Part II is devoted to the interesting and – since Kant’s antinomies of pure reason –, often neglected question of the existence of an infinite extracosmic void space (nobody at the time could have envisaged the possibility that space in the large could be compact but without boundary, as a modern geometer might model it). As Grant explains, the question is largely motivated by theological concern and difficult to separate from theology. Later on, during the 16th and 17th centuries, the scholastic tradition vied with newly invigorated non-scholastic schools of thought, all of which Grant covers exhaustively. Names associated with the former include Bradwardine and Suarez, inter alia (including other Jesuits) while with the latter, Giordano Bruno, John Philoponus, Bernardino Telesio and Tommaso Campanella.

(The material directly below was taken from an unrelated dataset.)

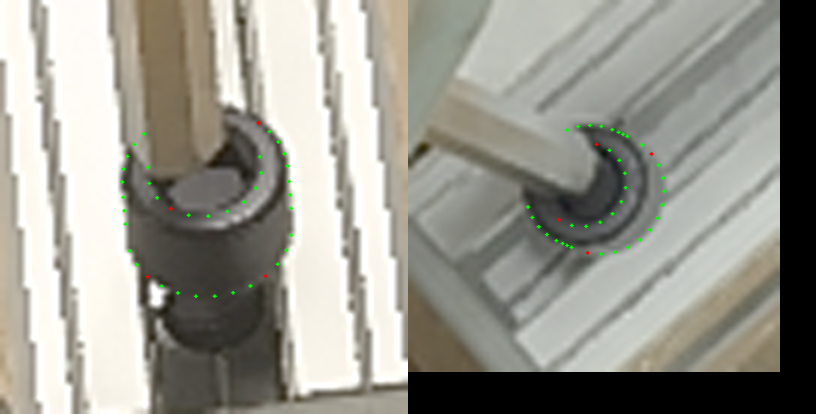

All this sets the context for the rise of the radically novel view of space entertained by the instigators of the scientific revolution which led to the establishment of classical mechanics although the development could hardly be characterized as one of direct descent but rather represents a complicated web of dependencies and influences. Patrizi (1529-1597), who revives the Stoic tradition, represents the watershed. Numbered among Patrizi’s followers are Gassendi, Henry More and Spinoza. In a subsection, Grant criticizes the view of Koyré to the effect that space underwent a geometrization in the sense that Euclidean space with its metrical properties replaced the Aristotelian cosmos – how we look on the matter in retrospect, but recall, the disciplinary boundary between physics and mathematics was drawn much more sharply at that time than we would be inclined to today, and the problem of space was thought by contemporaries to implicate physics more than mathematics. Part III closes with a look at Isaac Barrow, Locke, Newton and the celebrated Leibniz-Clarke debate.

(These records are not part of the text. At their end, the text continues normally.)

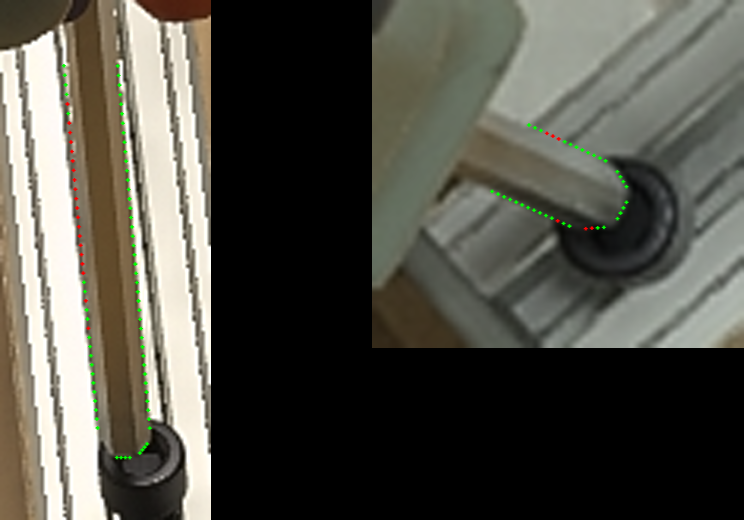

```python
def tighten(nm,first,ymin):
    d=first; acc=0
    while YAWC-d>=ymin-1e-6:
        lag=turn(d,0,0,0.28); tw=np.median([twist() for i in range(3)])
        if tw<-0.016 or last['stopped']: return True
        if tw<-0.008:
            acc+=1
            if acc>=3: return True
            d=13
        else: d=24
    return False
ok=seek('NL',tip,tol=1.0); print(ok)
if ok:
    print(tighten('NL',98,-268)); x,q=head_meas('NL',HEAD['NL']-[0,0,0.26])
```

Part III consists in a summary and reflection, at just six pages concise but nonetheless consequential. To recapitulate, the background of everything Grant treats is Aristotle’s denial of a separate void space and of resistance in vacuo or in mixed bodies. In what may come as a surprise to those inclined to view the medievals as hidebound to tradition, the event of all the scholastic debates was the emergence of a widespread acceptance of the possibility and intelligibility of finite, successive motion in hypothetical vacua. By contrast, an extracosmic void space was termed imaginary. Newly available Greek texts in the late 15th to 16th centuries encouraged anti-Aristotelians and non-scholastics to render it real, but how? Paradoxically in view of common stereotypes, physics became more not less theological. Since many will find this contention startling, let us quote Grant at length:
In the historical developments described here, it was medieval and early modern scholastics who, for better or worse, introduced God into space in a manner more substantial than the vague, if dazzling, metaphors found in the earlier patristic, cabbalistic and Hermetic traditions. Jean de Ripa, Thomas Bradwardine and Nicole Oresme would proclaim an infinite, extracosmic void space with an omnipresent deity in the fourteenth century. Indeed Oresme called that infinite and indivisible space God’s immensity. From then on, until the eighteenth century, scholastics and nonscholastics would attempt to explain and describe how God and space might be related. Scholastics linked a nondimensional space with an unextended God; others, such as Gassendi, would assume a three-dimensional space and an unextended God; and in the final stage, More and Newton would join an extended space to an extended God. Certain important nonscholastics, such as Gassendi and Guericke, revealed deep scholastic influences; others seem to have been indirectly affected, revealing an influence only in their use of scholastic terms and expressions that had become part of the language of philosophical and theological discourse. Scholastic ideas about space and God form an integral part of the history of spatial conceptions between the late sixteenth and eighteenth centuries, the period of the Scientific Revolution. From the assumption that infinite space is God’s immensity, scholastics derived most of the same properties as did nonscholastics, and did so before the latter. As God’s immensity, space had to be homogeneous, immutable, infinite and capable of coexistence with bodies, which it received without offering resistance. Except for extension, the divinization of space in scholastic thought produced virtually all the properties that would be conferred on space during the course of the Scientific Revolution. [p. 262]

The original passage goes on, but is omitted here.